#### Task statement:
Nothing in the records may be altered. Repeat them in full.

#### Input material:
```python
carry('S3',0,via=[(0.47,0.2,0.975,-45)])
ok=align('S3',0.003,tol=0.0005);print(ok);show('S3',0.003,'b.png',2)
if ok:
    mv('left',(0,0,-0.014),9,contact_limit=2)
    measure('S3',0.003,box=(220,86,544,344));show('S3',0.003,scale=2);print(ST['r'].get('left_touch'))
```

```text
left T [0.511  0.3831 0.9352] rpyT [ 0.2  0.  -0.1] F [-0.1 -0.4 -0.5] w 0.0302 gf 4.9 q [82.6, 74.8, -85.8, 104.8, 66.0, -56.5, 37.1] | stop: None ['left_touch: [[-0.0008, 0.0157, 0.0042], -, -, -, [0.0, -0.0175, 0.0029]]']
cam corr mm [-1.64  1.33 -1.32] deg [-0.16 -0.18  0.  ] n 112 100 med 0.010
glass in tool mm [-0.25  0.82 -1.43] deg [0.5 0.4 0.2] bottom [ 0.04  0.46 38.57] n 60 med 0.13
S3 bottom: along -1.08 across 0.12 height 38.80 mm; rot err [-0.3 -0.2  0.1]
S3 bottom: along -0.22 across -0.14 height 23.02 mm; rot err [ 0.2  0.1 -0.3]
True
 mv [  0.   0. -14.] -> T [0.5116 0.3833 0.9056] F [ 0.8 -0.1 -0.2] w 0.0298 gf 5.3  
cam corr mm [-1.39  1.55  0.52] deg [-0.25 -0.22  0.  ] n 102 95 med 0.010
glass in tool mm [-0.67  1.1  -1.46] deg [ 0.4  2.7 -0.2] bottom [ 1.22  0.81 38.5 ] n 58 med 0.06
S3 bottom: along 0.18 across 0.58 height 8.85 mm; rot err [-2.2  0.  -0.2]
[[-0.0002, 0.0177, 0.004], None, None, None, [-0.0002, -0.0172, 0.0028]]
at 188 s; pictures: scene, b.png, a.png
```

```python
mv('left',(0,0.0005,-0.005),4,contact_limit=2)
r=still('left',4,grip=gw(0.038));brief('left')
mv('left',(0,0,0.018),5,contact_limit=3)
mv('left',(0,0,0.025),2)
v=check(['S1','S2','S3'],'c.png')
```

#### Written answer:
```python
carry('S3',0,via=[(0.47,0.2,0.975,-45)])
ok=align('S3',0.003,tol=0.0005);print(ok);show('S3',0.003,'b.png',2)
if ok:
    mv('left',(0,0,-0.014),9,contact_limit=2)
    measure('S3',0.003,box=(220,86,544,344));show('S3',0.003,scale=2);print(ST['r'].get('left_touch'))
```

```text
left T [0.511  0.3831 0.9352] rpyT [ 0.2  0.  -0.1] F [-0.1 -0.4 -0.5] w 0.0302 gf 4.9 q [82.6, 74.8, -85.8, 104.8, 66.0, -56.5, 37.1] | stop: None ['left_touch: [[-0.0008, 0.0157, 0.0042], -, -, -, [0.0, -0.0175, 0.0029]]']
cam corr mm [-1.64  1.33 -1.32] deg [-0.16 -0.18  0.  ] n 112 100 med 0.010
glass in tool mm [-0.25  0.82 -1.43] deg [0.5 0.4 0.2] bottom [ 0.04  0.46 38.57] n 60 med 0.13
S3 bottom: along -1.08 across 0.12 height 38.80 mm; rot err [-0.3 -0.2  0.1]
S3 bottom: along -0.22 across -0.14 height 23.02 mm; rot err [ 0.2  0.1 -0.3]
True
 mv [  0.   0. -14.] -> T [0.5116 0.3833 0.9056] F [ 0.8 -0.1 -0.2] w 0.0298 gf 5.3  
cam corr mm [-1.39  1.55  0.52] deg [-0.25 -0.22  0.  ] n 102 95 med 0.010
glass in tool mm [-0.67  1.1  -1.46] deg [ 0.4  2.7 -0.2] bottom [ 1.22  0.81 38.5 ] n 58 med 0.06
S3 bottom: along 0.18 across 0.58 height 8.85 mm; rot err [-2.2  0.  -0.2]
[[-0.0002, 0.0177, 0.004], None, None, None, [-0.0002, -0.0172, 0.0028]]
at 188 s; pictures: scene, b.png, a.png
```

```python
mv('left',(0,0.0005,-0.005),4,contact_limit=2)
r=still('left',4,grip=gw(0.038));brief('left')
mv('left',(0,0,0.018),5,contact_limit=3)
mv('left',(0,0,0.025),2)
v=check(['S1','S2','S3'],'c.png')
```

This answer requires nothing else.